But unfortunately, Cronin has based some of his conclusions on misinformation, and I fear that if left without correction such misconceptions may well be absorbed into the public narrative.  

He writes “this commission (Zondo) is in fact itself part of the steady and ceaseless liquidation of the state — which is the true cause of this phenomenon of ‘State Capture’.

“The well-funded commission, which uses private legal inputs in the form of attorneys and advocates who charge by the hour, is duplicating an existing state function, namely that of investigating and prosecuting individual crimes. Rather than looking into the systemic cause of State Capture, it seems preoccupied with the escapades of ‘capturepreneurs’. 

“As this liturgy of quasi-litigation goes on, the real state entities tasked by our Constitution with investigating and prosecuting acts of crime are steadily defunded, depopulated and increasingly rendered defunct.”

It is true that many state institutions have been gutted of their former capacity. It is very likely that the seeds of State Capture as we know it today were sown long ago, during the apartheid era. It is a tragedy that the National Prosecuting Authority (NPA) has been starved of the funding it so badly needs in order to properly do its work.

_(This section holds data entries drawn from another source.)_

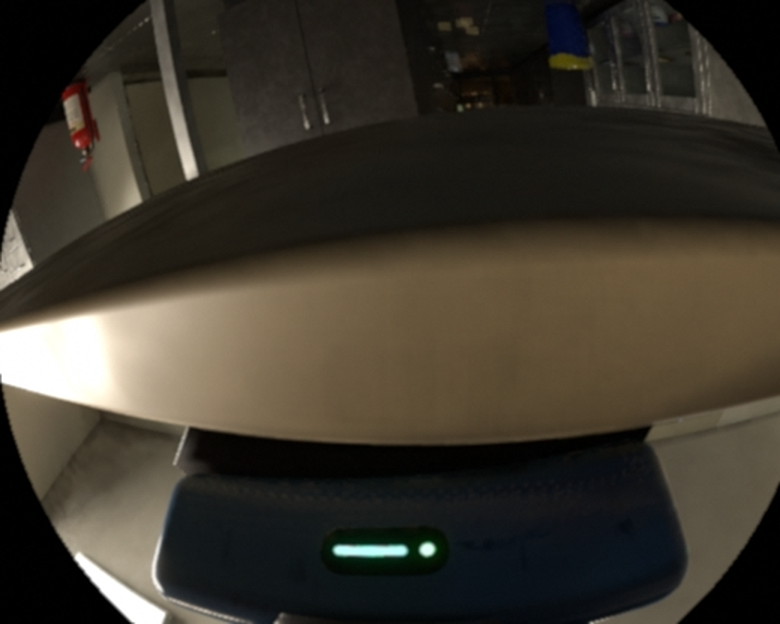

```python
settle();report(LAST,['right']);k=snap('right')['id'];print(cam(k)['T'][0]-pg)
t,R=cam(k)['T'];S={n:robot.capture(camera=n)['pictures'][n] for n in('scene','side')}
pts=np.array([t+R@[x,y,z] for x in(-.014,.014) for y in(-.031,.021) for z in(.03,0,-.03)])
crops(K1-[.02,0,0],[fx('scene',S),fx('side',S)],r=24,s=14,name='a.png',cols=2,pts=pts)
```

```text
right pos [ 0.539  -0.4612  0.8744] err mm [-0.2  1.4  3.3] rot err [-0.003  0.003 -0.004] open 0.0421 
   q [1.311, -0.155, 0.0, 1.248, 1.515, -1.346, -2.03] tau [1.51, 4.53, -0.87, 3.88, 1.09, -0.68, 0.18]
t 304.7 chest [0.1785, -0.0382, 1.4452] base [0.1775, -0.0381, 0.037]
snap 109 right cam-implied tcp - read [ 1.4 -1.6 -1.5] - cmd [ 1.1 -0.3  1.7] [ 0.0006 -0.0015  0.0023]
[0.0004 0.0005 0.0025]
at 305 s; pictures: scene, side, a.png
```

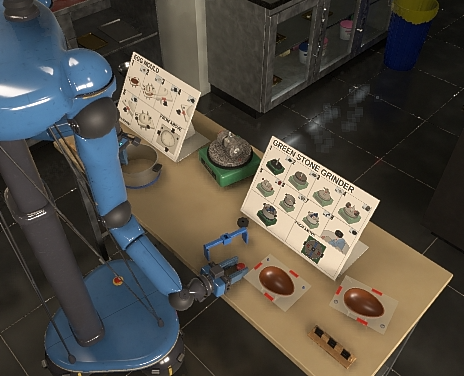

And I do agree that a well-funded and professionally run civil service could contribute toward preventing future State Capture. But unfortunately, such a robust civil service will remain nothing but a naïve pipe dream if we are to believe that it can be achieved simply by giving it more money. In fact, I believe that if Cronin had paid more attention to the underlying story and definition of State Capture in the South African context that has been emerging from beneath the narratives expressed at the Zondo “reality TV series” rather than relying on his oversimplified version of an outdated World Bank definition of State Capture and his own misplaced assumptions, he would be slow to make such a suggestion.

State Capture in the South African context, after all, is not just a synonym for the privatisation of state institutions. Nor is it another word for many individual acts of corruption. As was once described to me by Paul Pretorius SC when the Zondo Commission first started: if stealing water were an act of corruption, State Capture is the process of stealing the tap.

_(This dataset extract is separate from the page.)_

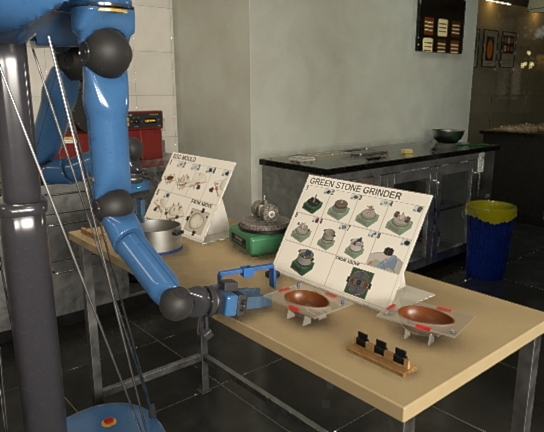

I assure you that the commission’s understanding of State Capture in the South African context has evolved even further since then, for this is part of the commission’s very purpose: to understand what happened, how it happened, and how it can be prevented in the future.

Far from a story of the perils of privatisation itself, the story of State Capture in South Africa is a tale far more complex and nuanced than that. Told through the narratives of individual witnesses, we have seen patterns start to emerge of public institutions systematically repurposed to serve the interests of a few private individuals. There were some civil servants who tried desperately to do their jobs as professionally as always in the face of this repurposing. Some of them were brave enough to become whistle-blowers. All these whistle-blowers were victimised. Most lost their jobs. Some lost their lives.

For some of the victimised individuals, the Zondo Commission has been the first platform where their stories could be heard. For those who have been implicated, the commission has given them a non-punitive platform to put forward their version as well. Some of them were driven by ambition and the quick road to wealth and success that a captured state could offer.

But in some cases, those implicated in the web of State Capture have themselves been victims: having had their lives and their livelihoods threatened should they not play along. History has shown us that good human beings can do bad things when they are placed under certain kinds of pressure. The South African State Capture story is no exception. The question of how to prevent it in the future, therefore, requires far more than simply providing better funding for the civil service. 

It worries me, therefore, that Cronin could make the assumption that the Zondo Commission is simply duplicating the work of the NPA, and at great cost. I know that it is a common misconception that the commission is some form of court with the power to prosecute individuals. But it most certainly is not. As stated by JA van den Heever, the then chairperson of the Durban Riots Commission:

“The proper function of a commission of inquiry is to find the answers to certain questions put (by the State President) in the terms of reference. A Commission is itself responsible for the collection of evidence, for taking statements from witnesses and for testing the accuracy of such evidence by inquisitorial examination — inquisitorial in the Canonical, not the Spanish sense.” (As cited in Bell v Van Rensburg 1971 3 SA 693 (C) at 707, translation by J Middleton in “Notes on the Nature and Conduct of Commissions of Inquiry: South Africa” at 257).

The Zondo Commission’s specific terms of reference (and the matters on which it must ultimately report to the president) can be found here.

What Cronin should immediately notice about these terms of reference is that nowhere is the commission mandated to hold individuals accountable, nor to secure the prosecution of these individuals. In fact, examination of the underlying causes of State Capture is a far more apt description of the commission’s mandate. As such, there is no duplication of work between the commission and the NPA as alleged.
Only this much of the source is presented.